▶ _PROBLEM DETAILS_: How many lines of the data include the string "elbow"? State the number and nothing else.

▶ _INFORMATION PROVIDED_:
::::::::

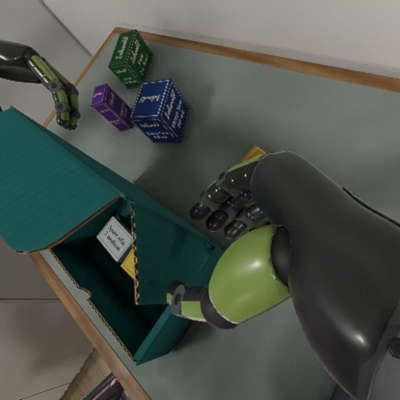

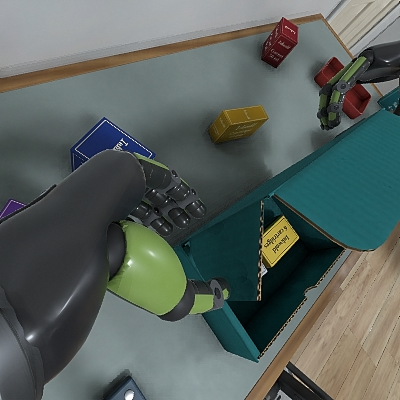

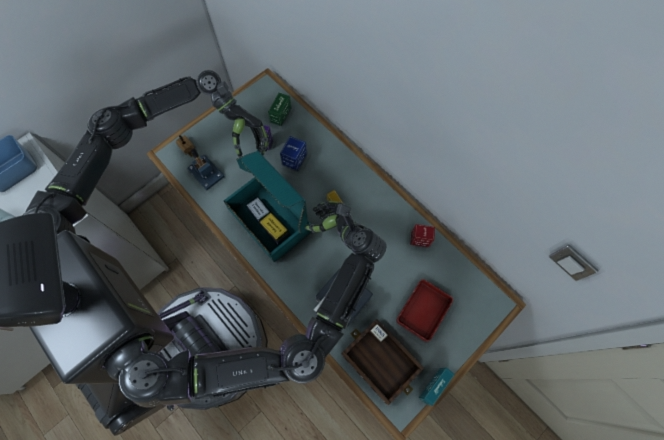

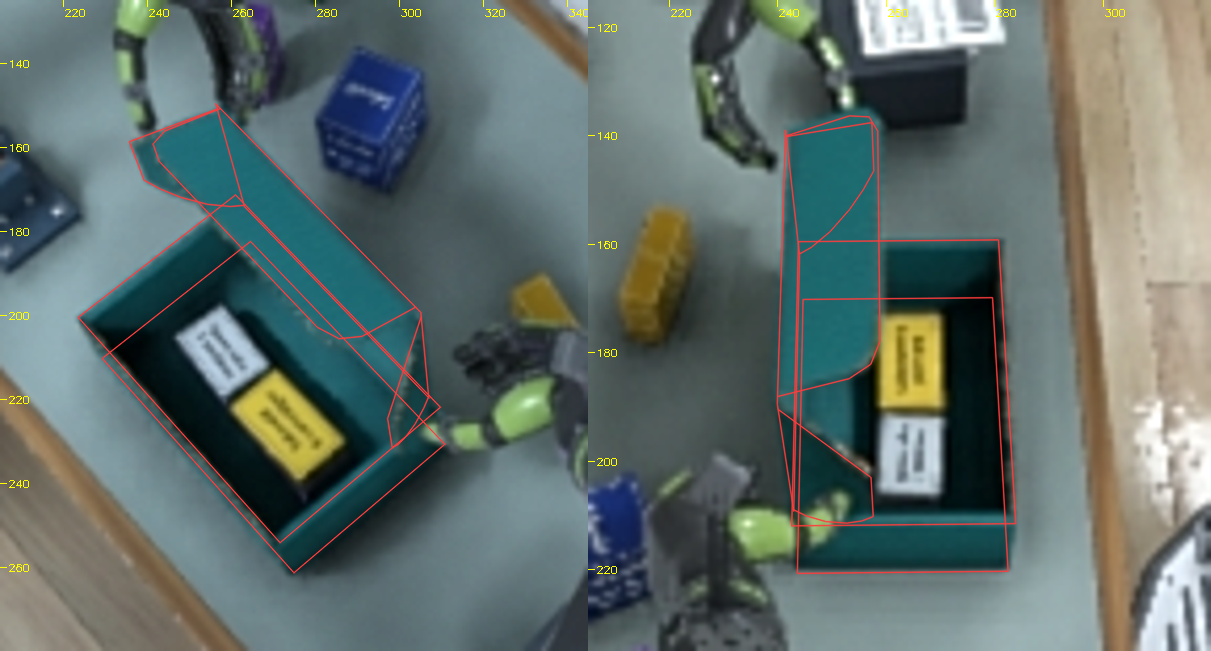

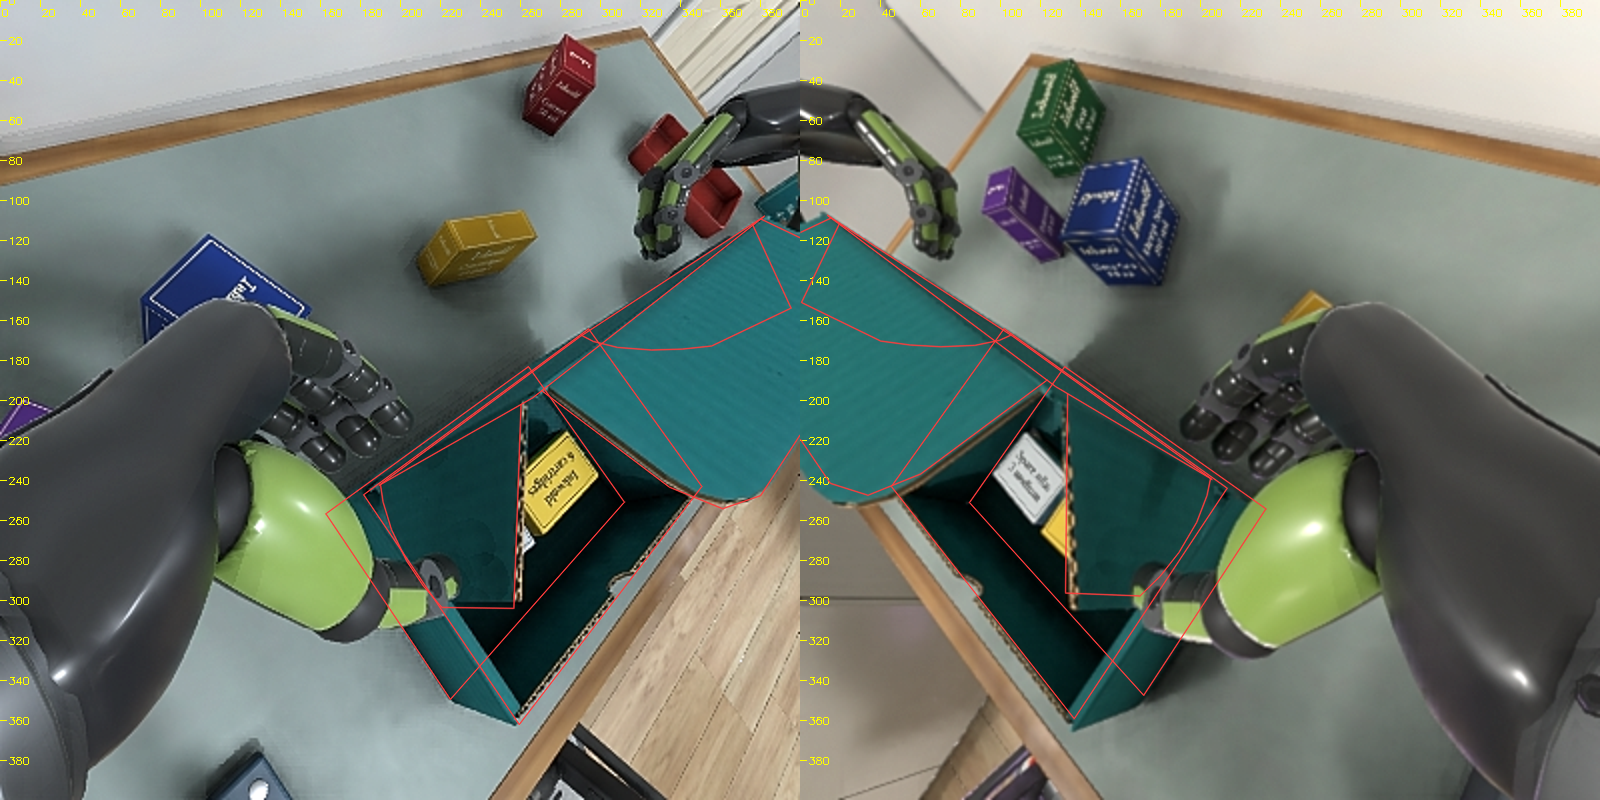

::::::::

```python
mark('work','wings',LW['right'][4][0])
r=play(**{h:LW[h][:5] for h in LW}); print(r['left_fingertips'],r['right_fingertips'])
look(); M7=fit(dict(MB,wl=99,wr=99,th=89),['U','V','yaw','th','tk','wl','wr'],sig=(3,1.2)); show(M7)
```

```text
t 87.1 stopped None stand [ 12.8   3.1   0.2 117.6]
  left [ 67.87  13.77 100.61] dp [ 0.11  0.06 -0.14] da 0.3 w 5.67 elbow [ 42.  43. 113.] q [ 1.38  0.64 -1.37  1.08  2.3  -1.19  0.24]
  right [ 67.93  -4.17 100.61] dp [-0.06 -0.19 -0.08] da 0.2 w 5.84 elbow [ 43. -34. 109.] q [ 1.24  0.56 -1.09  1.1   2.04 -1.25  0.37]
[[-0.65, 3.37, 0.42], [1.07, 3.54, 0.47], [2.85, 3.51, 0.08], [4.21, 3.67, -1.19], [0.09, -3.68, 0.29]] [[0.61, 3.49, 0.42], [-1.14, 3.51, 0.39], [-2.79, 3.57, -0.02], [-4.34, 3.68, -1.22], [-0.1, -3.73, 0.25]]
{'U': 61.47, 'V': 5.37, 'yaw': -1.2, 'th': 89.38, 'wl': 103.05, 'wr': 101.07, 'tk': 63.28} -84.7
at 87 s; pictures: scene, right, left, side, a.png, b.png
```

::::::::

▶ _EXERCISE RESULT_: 2